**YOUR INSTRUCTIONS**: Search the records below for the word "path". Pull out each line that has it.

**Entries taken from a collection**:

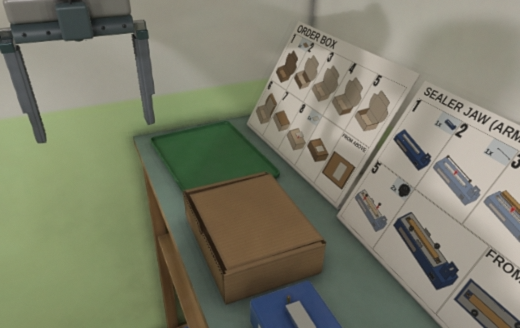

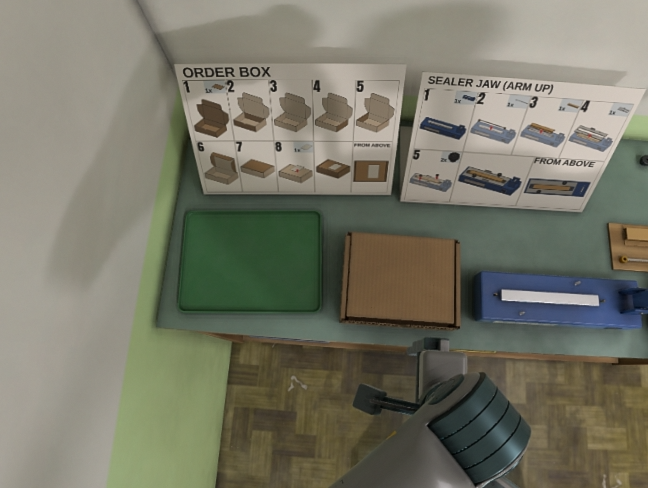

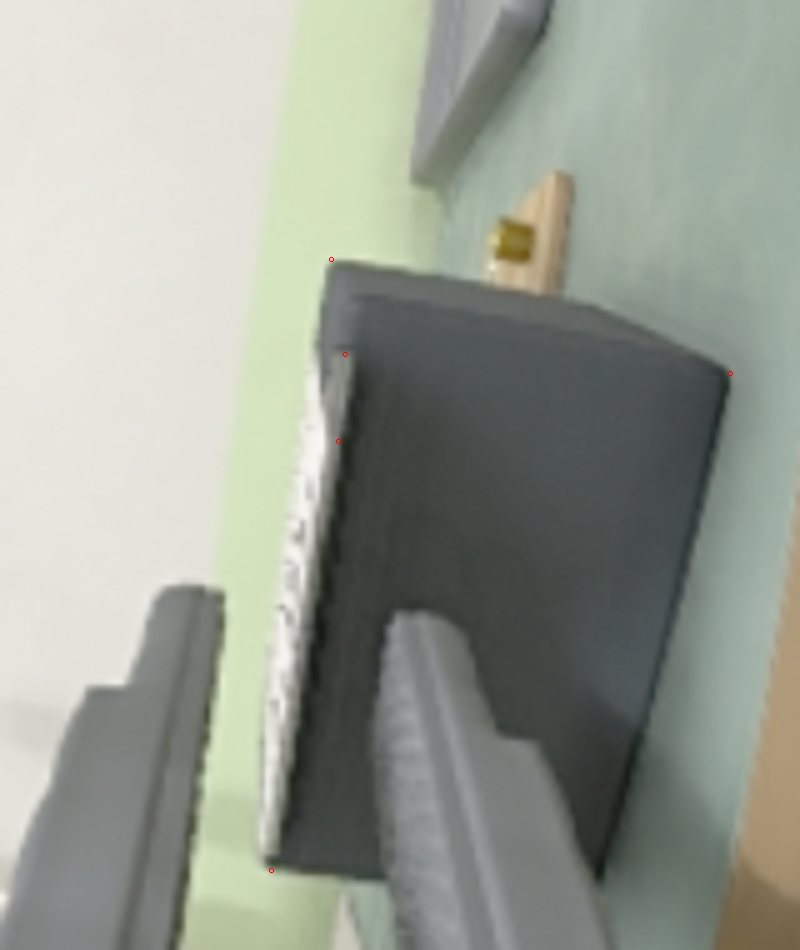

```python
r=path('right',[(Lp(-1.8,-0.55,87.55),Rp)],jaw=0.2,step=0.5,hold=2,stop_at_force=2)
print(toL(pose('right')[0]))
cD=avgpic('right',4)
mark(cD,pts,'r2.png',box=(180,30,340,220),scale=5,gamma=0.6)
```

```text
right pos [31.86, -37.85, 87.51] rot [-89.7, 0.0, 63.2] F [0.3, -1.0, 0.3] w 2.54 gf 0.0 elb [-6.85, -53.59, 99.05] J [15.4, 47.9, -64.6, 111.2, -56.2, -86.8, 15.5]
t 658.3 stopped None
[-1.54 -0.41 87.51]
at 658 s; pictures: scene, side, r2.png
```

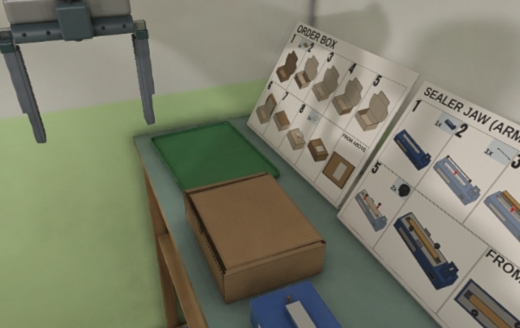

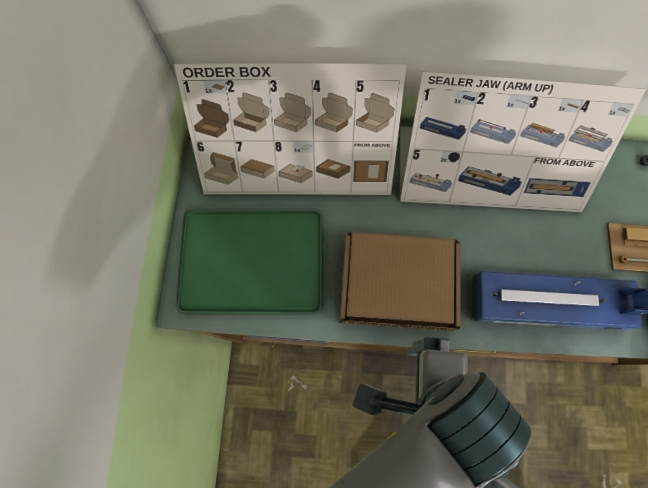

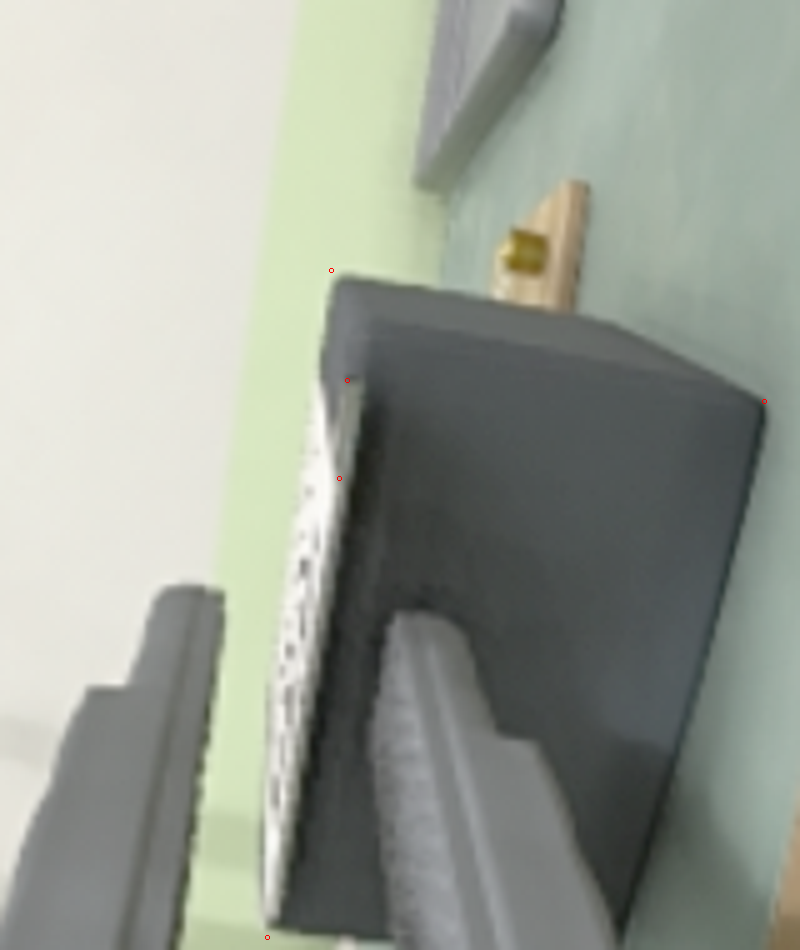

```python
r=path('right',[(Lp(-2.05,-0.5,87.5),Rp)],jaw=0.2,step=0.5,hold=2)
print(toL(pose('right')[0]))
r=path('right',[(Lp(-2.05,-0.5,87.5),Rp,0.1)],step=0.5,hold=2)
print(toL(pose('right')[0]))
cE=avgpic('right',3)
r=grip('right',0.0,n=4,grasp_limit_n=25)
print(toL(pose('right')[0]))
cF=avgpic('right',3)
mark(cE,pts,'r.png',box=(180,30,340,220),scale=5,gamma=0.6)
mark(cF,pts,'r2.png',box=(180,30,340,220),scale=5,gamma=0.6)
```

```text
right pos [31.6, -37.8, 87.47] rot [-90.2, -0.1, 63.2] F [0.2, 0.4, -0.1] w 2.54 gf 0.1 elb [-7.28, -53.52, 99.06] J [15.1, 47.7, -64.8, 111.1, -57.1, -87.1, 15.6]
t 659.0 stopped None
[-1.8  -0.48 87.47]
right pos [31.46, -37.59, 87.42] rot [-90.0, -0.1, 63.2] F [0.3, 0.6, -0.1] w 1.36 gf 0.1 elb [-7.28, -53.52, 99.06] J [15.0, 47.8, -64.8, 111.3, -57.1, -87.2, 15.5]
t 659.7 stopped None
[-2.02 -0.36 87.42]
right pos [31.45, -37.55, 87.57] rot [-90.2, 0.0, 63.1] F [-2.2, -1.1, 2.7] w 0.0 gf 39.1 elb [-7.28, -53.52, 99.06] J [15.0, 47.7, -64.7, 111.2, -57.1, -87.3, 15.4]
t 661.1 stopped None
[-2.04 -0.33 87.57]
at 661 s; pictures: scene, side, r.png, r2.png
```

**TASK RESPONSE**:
r=path('right',[(Lp(-1.8,-0.55,87.55),Rp)],jaw=0.2,step=0.5,hold=2,stop_at_force=2)
r=path('right',[(Lp(-2.05,-0.5,87.5),Rp)],jaw=0.2,step=0.5,hold=2)
r=path('right',[(Lp(-2.05,-0.5,87.5),Rp,0.1)],step=0.5,hold=2)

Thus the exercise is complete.